Politique française, le bal des Pinocchio


On avait eu le serment de Jérôme Cahuzac, les yeux dans les yeux, devant l’Assemblée nationale: «Je n’ai pas, je n’ai jamais eu de compte à l’étranger. Ni maintenant, ni avant».

PAR MARC SCHINDLER

On se souvient de la déclaration martiale de Manuel Valls, alors ministre de l’Intérieur, sur les écoutes de Nicolas Sarkozy: «Je n’ai bien sûr jamais été informé d’écoutes concernant l’ancien président de la République dans le cadre de l’enquête sur le financement de la campagne de 2007, ouverte depuis plusieurs mois. Je n’avais pas à l’être». On n’a pas oublié la contrition chafouine de Dominique Strauss-Kahn sur l’affaire du Sofitel: “Ce n’était pas une relation tarifée, c’était une faiblesse, une faute morale.”
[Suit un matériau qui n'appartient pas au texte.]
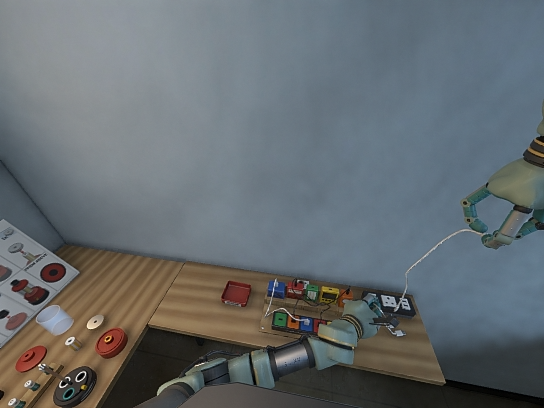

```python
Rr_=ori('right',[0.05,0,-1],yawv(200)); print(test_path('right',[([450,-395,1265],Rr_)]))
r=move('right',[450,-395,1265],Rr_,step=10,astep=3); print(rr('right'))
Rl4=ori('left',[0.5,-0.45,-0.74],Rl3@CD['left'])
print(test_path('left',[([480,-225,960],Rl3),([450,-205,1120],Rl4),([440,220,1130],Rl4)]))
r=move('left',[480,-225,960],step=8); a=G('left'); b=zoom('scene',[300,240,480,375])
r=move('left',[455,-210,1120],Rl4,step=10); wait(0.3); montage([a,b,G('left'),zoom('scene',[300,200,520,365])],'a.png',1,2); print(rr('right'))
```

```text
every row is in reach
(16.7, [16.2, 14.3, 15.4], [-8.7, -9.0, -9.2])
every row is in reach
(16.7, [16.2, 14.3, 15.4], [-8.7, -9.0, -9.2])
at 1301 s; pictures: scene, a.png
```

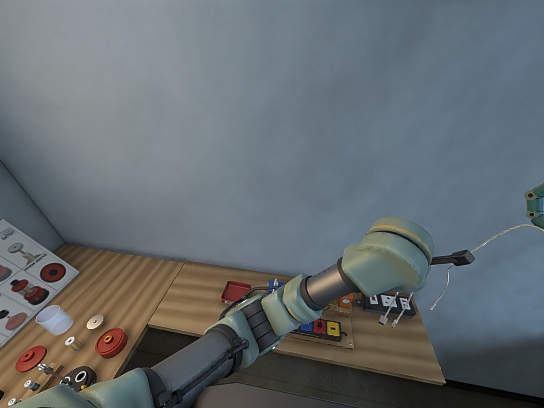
Eh bien, on n’avait encore rien vu. L’autre soir, c’est l’ex-président de l’UMP, Jean-François Copé, toute juste éjecté par ses amis politiques après l’affaire Bygmalion, qui nous a fait le coup du «Je ne savais rien, je l’ai appris par les journaux». Du grand art de comédien, la mine grave, mais l’air faussement détendu, les mains volubiles, le sourcil mobile, la voix posée, les émotions contrôlées. “On écrit beaucoup de choses mais je veux leur dire dans les yeux que mon intégrité est totale »(… )»la vérité, c’est que j’ai découvert tout cela quand ça a été publié par Libération (…) J’ai fait confiance aux personnes dont c’était le métier».

Quelques heures plus tôt, c’était Jérôme Lavrilleux, ancien bras droit de Copé et ex-directeur de campagne adjoint de Sarkozy, qui nous avait pris par les sentiments en s’expliquant en larmes sur les «dérapages» de l’UMP: «quand vous êtes pris dans un engrenage de campagne électorale, le reproche que je me fais, c’est que je n’ai pas eu le courage à un moment de dire ‘stop on en fait trop. On en fait trop, on va dans le mur’». Ah, les beaux Pinocchio, dont le nez s’allonge à chaque phrase!
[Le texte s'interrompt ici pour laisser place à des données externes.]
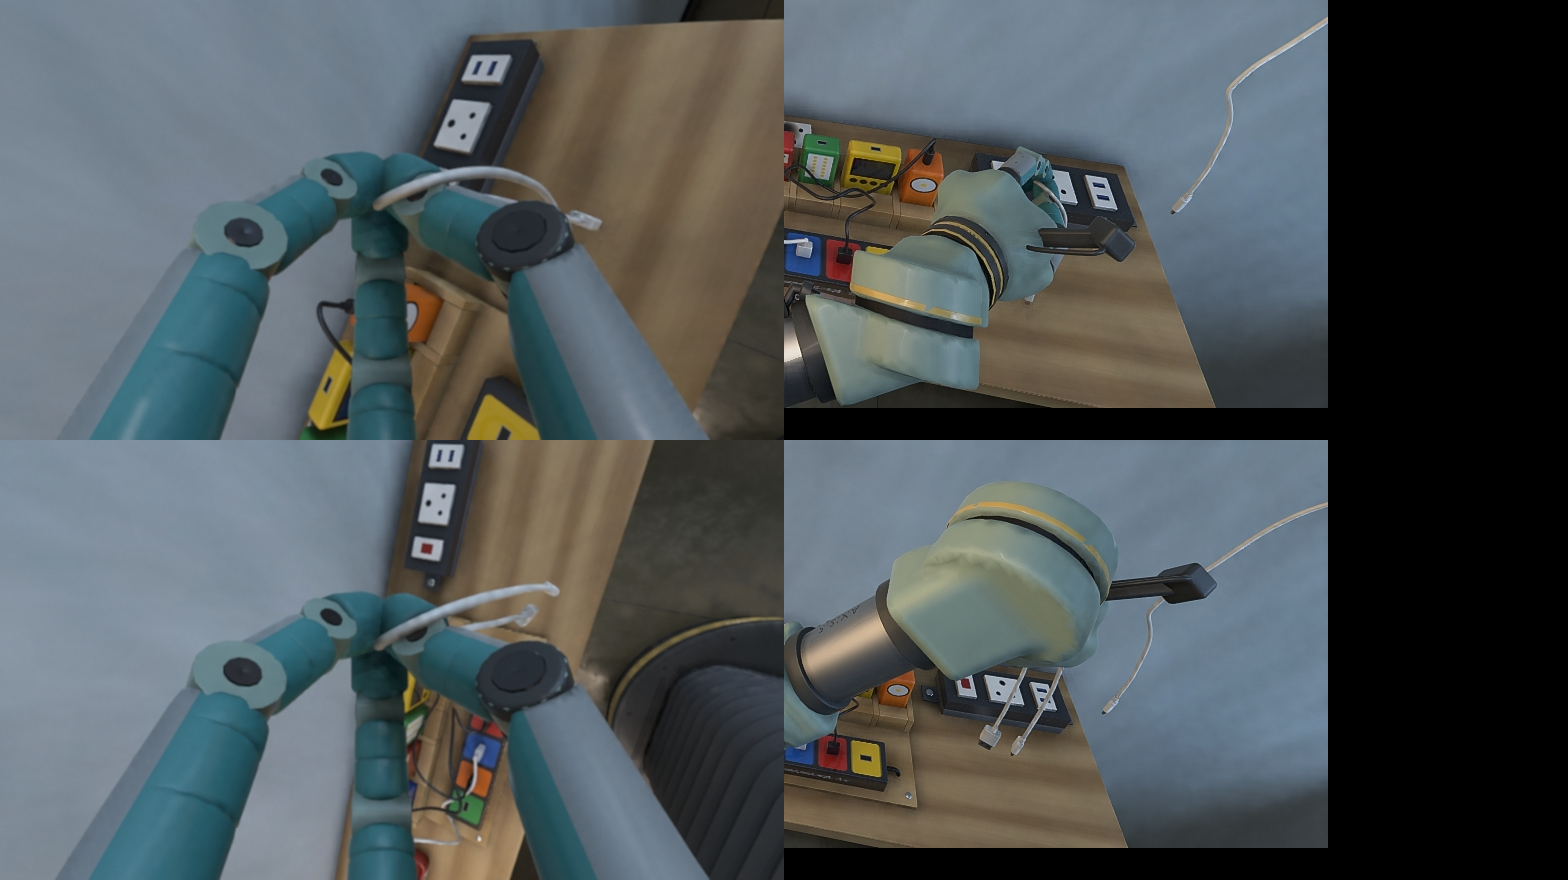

C’est extraordinaire, cette manie des hommes politiques: sourds, aveugles, mais pas muets. Les experts en «synergologie», en clair en langage du corps, se sont régalés à décoder la vérité derrière les mots et les gestes conscient et inconscients. Tout est scruté, de la moue au clignement des yeux, de l’oeil plissé au mouvement des mains, selon «un lexique corporel, créé par Philippe Turchet, le fondateur de la discipline en 1996, lexique qui classifie tous les mouvements et attitudes humaines standardisées», expliquent les décodeurs du “Monde”. Exemples: «Le pouce droit est levé: un code pour dire qu’il est content». «Petit pli à la commissure des yeux: le temps passe, mais tu n’es pas tout seul».
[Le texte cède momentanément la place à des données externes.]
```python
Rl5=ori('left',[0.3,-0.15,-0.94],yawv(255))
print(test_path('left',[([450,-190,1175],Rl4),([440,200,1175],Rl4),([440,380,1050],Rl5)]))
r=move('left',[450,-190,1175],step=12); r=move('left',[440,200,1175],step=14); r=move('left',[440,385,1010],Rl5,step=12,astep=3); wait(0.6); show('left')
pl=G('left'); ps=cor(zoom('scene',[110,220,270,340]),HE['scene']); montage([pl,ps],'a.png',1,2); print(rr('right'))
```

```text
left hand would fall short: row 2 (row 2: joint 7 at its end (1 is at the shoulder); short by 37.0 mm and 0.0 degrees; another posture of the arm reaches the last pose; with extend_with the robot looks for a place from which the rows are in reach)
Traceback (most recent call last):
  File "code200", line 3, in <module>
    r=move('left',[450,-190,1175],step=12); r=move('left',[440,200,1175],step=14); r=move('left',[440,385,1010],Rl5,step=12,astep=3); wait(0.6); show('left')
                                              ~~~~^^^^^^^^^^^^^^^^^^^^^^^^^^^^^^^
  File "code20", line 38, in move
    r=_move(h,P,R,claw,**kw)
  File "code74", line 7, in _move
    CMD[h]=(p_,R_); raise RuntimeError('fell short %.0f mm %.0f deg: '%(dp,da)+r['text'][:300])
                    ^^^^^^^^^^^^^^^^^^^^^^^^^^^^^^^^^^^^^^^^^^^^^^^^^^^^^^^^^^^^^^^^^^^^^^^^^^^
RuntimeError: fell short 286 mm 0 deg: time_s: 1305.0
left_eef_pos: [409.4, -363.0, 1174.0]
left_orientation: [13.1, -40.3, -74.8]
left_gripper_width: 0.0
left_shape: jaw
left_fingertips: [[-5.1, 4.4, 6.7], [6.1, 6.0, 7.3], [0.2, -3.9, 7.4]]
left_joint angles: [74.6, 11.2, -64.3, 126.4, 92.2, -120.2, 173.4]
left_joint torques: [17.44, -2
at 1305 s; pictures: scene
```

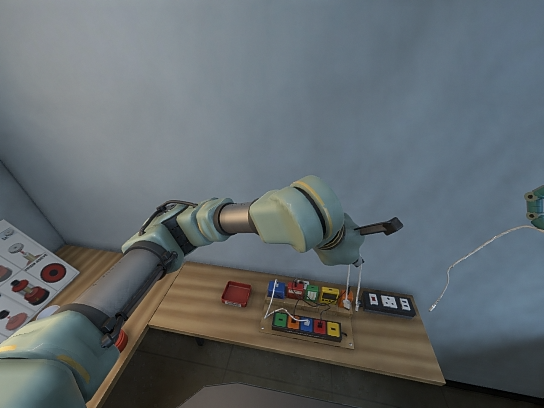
Il y a longtemps que tout le monde sait que les hommes politiques ne se risquent plus sur les plateaux de télévision sans être passés entre les mains de leurs conseillers en communication, ces fameux «spin doctors» bien payés, qui vous transforment un timide empoté en charmeur convainquant. Lors de media training, ces experts du «mentir vrai» passent les politiciens à la moulinette, les soumettent à des fausses interviews sans complaisance, qui sont enregistrées puis analysées pour révéler les faiblesses du discours et de l’attitude. Les hommes politiques sont cernés en permanence par les micros, les cameras et les smartphones. Chacune de leurs phrases, chacun de leurs gestes est enregistré, scruté, analysé, commenté sur les réseaux sociaux. La moindre gaffe, le plus petit écart de langage, de plus anodin des gestes peuvent avoir des conséquences dévastatrices. Sarkozy a mis des mois à faire oublier son «Casse-toi, pov con», au salon de l’agriculture. Ségolène Royal s’est couronnée de gloire devant la Grande Muraille de Chine: “Comme le disent les Chinois: qui ne vient pas sur la Grande Muraille n’est pas un brave, et qui vient sur la Grande Muraille conquiert la bravitude».

Il n’y a pas que les mots. Le corps des hommes politiques ment aussi et même énormément. Le menton levé, le regard bravache, les dents passées au dentifrice, l’allure dégagée, le sourire avenant, le salut amical – tout cela témoigne de la bonne santé et de la confiance en soi. Gare au regard fuyant, au menton mal rasé, aux poches sous les yeux, à la démarche lourde. Personne n’a oublié la barbe drue de Nixon lors du débat TV avec le jeune et fringant Kennedy et le mot qui tue: «Vous achèteriez une voiture d’occasion à ce type?». Ni le visage bouffi et pathétique de Pompidou, lors de son voyage en URSS.

Pourtant, les électeurs ne sont pas tous dupes des politiciens, comme ce lecteur du “Monde” qui commente la synergologie: «Un concept marketing éculé dont ses zélateurs, des petits malins assurément, savent toujours trouver les gogos prêts à croire n’importe quoi ou n’importe qui. Hier, l’astrologie, aujourd’hui la synergologie. Morale de l’histoire: la synergogologie a de beaux jours devant elle.» Vox populi, vox dei.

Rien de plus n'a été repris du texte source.